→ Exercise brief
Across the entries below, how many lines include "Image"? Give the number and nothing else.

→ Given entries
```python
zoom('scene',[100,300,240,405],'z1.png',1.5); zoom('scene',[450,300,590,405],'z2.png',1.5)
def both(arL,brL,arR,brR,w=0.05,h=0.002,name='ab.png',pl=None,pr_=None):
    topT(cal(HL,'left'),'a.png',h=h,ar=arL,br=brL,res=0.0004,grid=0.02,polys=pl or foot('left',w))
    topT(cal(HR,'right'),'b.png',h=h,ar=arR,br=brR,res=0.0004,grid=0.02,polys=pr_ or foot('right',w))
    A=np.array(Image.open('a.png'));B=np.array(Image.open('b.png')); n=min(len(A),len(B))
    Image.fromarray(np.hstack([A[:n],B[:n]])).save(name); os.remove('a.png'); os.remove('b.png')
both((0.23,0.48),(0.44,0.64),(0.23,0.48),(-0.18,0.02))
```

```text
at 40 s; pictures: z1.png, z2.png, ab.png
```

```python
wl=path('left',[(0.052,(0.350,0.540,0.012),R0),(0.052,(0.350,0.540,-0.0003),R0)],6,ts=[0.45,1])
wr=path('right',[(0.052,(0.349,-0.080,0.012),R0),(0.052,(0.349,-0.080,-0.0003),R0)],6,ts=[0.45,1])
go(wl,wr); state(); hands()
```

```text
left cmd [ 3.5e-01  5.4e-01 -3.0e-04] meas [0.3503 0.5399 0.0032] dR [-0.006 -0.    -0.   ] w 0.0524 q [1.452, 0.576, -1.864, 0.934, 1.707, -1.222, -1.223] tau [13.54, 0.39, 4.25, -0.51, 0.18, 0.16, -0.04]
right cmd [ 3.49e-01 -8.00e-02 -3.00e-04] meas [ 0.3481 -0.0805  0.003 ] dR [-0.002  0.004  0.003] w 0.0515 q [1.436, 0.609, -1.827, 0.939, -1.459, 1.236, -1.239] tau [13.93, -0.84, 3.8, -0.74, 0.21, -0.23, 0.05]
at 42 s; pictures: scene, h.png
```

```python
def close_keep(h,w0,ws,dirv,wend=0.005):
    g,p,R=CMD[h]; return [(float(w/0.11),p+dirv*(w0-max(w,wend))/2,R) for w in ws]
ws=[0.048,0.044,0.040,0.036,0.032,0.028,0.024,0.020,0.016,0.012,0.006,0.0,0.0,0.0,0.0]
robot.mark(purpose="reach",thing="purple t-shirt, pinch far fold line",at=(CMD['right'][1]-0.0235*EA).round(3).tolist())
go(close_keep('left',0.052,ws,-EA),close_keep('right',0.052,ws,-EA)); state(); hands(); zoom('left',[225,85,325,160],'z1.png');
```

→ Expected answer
2